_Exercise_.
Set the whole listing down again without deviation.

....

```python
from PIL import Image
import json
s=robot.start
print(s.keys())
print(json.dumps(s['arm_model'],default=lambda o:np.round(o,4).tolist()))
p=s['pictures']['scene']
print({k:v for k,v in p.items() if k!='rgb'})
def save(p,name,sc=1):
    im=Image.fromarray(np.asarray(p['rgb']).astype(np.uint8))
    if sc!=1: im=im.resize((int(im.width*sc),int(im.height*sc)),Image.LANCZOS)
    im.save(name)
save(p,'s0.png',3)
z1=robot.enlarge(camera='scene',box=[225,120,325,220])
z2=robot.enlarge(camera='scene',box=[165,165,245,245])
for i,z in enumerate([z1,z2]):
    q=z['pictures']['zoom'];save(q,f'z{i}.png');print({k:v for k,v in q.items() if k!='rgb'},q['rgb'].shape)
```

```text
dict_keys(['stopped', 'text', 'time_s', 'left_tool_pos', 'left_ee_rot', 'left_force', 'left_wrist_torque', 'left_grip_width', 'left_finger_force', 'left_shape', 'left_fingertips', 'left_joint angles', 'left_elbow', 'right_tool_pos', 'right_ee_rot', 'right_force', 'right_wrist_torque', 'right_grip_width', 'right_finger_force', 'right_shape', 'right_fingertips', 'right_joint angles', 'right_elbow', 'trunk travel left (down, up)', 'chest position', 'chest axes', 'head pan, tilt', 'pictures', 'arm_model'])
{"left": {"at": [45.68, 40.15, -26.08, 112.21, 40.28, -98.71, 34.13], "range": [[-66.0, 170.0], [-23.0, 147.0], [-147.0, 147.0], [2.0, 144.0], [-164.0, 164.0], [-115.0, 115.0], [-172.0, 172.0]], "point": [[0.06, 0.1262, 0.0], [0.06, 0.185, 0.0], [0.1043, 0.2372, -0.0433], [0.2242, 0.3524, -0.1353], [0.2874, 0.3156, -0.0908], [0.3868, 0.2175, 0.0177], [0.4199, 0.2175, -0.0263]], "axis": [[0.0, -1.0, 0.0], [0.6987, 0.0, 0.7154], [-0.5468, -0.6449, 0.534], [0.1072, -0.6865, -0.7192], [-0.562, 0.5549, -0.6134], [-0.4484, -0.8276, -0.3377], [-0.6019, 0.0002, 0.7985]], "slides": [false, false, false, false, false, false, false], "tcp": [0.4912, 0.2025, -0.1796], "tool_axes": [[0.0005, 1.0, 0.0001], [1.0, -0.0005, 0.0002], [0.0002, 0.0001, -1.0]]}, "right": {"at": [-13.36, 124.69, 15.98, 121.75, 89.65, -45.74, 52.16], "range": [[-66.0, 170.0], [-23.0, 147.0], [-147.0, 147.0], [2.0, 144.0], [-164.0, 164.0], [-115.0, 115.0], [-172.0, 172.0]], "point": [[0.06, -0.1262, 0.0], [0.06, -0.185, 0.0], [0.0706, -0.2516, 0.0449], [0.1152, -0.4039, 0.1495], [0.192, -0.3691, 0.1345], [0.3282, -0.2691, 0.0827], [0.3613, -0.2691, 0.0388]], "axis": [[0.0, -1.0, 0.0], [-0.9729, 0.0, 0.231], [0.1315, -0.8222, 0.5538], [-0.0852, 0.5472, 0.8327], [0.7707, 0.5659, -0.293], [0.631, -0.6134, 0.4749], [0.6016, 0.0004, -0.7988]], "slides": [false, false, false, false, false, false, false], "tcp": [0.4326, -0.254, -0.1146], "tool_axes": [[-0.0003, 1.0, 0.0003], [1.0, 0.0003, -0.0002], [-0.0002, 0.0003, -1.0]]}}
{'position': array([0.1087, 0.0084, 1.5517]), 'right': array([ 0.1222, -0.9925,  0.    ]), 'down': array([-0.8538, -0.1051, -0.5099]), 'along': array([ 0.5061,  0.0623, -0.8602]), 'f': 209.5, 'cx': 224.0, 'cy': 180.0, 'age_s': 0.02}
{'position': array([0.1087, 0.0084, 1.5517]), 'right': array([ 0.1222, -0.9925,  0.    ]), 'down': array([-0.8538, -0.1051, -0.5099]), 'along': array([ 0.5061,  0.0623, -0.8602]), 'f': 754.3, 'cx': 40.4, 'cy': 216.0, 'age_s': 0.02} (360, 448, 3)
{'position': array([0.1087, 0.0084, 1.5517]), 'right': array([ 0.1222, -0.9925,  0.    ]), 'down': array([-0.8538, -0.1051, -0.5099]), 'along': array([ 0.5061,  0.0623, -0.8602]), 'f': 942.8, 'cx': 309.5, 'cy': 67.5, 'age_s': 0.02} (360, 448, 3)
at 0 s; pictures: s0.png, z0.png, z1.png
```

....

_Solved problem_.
```python
from PIL import Image
import json
s=robot.start
print(s.keys())
print(json.dumps(s['arm_model'],default=lambda o:np.round(o,4).tolist()))
p=s['pictures']['scene']
print({k:v for k,v in p.items() if k!='rgb'})
def save(p,name,sc=1):
    im=Image.fromarray(np.asarray(p['rgb']).astype(np.uint8))
    if sc!=1: im=im.resize((int(im.width*sc),int(im.height*sc)),Image.LANCZOS)
    im.save(name)
save(p,'s0.png',3)
z1=robot.enlarge(camera='scene',box=[225,120,325,220])
z2=robot.enlarge(camera='scene',box=[165,165,245,245])
for i,z in enumerate([z1,z2]):
    q=z['pictures']['zoom'];save(q,f'z{i}.png');print({k:v for k,v in q.items() if k!='rgb'},q['rgb'].shape)
```

```text
dict_keys(['stopped', 'text', 'time_s', 'left_tool_pos', 'left_ee_rot', 'left_force', 'left_wrist_torque', 'left_grip_width', 'left_finger_force', 'left_shape', 'left_fingertips', 'left_joint angles', 'left_elbow', 'right_tool_pos', 'right_ee_rot', 'right_force', 'right_wrist_torque', 'right_grip_width', 'right_finger_force', 'right_shape', 'right_fingertips', 'right_joint angles', 'right_elbow', 'trunk travel left (down, up)', 'chest position', 'chest axes', 'head pan, tilt', 'pictures', 'arm_model'])
{"left": {"at": [45.68, 40.15, -26.08, 112.21, 40.28, -98.71, 34.13], "range": [[-66.0, 170.0], [-23.0, 147.0], [-147.0, 147.0], [2.0, 144.0], [-164.0, 164.0], [-115.0, 115.0], [-172.0, 172.0]], "point": [[0.06, 0.1262, 0.0], [0.06, 0.185, 0.0], [0.1043, 0.2372, -0.0433], [0.2242, 0.3524, -0.1353], [0.2874, 0.3156, -0.0908], [0.3868, 0.2175, 0.0177], [0.4199, 0.2175, -0.0263]], "axis": [[0.0, -1.0, 0.0], [0.6987, 0.0, 0.7154], [-0.5468, -0.6449, 0.534], [0.1072, -0.6865, -0.7192], [-0.562, 0.5549, -0.6134], [-0.4484, -0.8276, -0.3377], [-0.6019, 0.0002, 0.7985]], "slides": [false, false, false, false, false, false, false], "tcp": [0.4912, 0.2025, -0.1796], "tool_axes": [[0.0005, 1.0, 0.0001], [1.0, -0.0005, 0.0002], [0.0002, 0.0001, -1.0]]}, "right": {"at": [-13.36, 124.69, 15.98, 121.75, 89.65, -45.74, 52.16], "range": [[-66.0, 170.0], [-23.0, 147.0], [-147.0, 147.0], [2.0, 144.0], [-164.0, 164.0], [-115.0, 115.0], [-172.0, 172.0]], "point": [[0.06, -0.1262, 0.0], [0.06, -0.185, 0.0], [0.0706, -0.2516, 0.0449], [0.1152, -0.4039, 0.1495], [0.192, -0.3691, 0.1345], [0.3282, -0.2691, 0.0827], [0.3613, -0.2691, 0.0388]], "axis": [[0.0, -1.0, 0.0], [-0.9729, 0.0, 0.231], [0.1315, -0.8222, 0.5538], [-0.0852, 0.5472, 0.8327], [0.7707, 0.5659, -0.293], [0.631, -0.6134, 0.4749], [0.6016, 0.0004, -0.7988]], "slides": [false, false, false, false, false, false, false], "tcp": [0.4326, -0.254, -0.1146], "tool_axes": [[-0.0003, 1.0, 0.0003], [1.0, 0.0003, -0.0002], [-0.0002, 0.0003, -1.0]]}}
{'position': array([0.1087, 0.0084, 1.5517]), 'right': array([ 0.1222, -0.9925,  0.    ]), 'down': array([-0.8538, -0.1051, -0.5099]), 'along': array([ 0.5061,  0.0623, -0.8602]), 'f': 209.5, 'cx': 224.0, 'cy': 180.0, 'age_s': 0.02}
{'position': array([0.1087, 0.0084, 1.5517]), 'right': array([ 0.1222, -0.9925,  0.    ]), 'down': array([-0.8538, -0.1051, -0.5099]), 'along': array([ 0.5061,  0.0623, -0.8602]), 'f': 754.3, 'cx': 40.4, 'cy': 216.0, 'age_s': 0.02} (360, 448, 3)
{'position': array([0.1087, 0.0084, 1.5517]), 'right': array([ 0.1222, -0.9925,  0.    ]), 'down': array([-0.8538, -0.1051, -0.5099]), 'along': array([ 0.5061,  0.0623, -0.8602]), 'f': 942.8, 'cx': 309.5, 'cy': 67.5, 'age_s': 0.02} (360, 448, 3)
at 0 s; pictures: s0.png, z0.png, z1.png
```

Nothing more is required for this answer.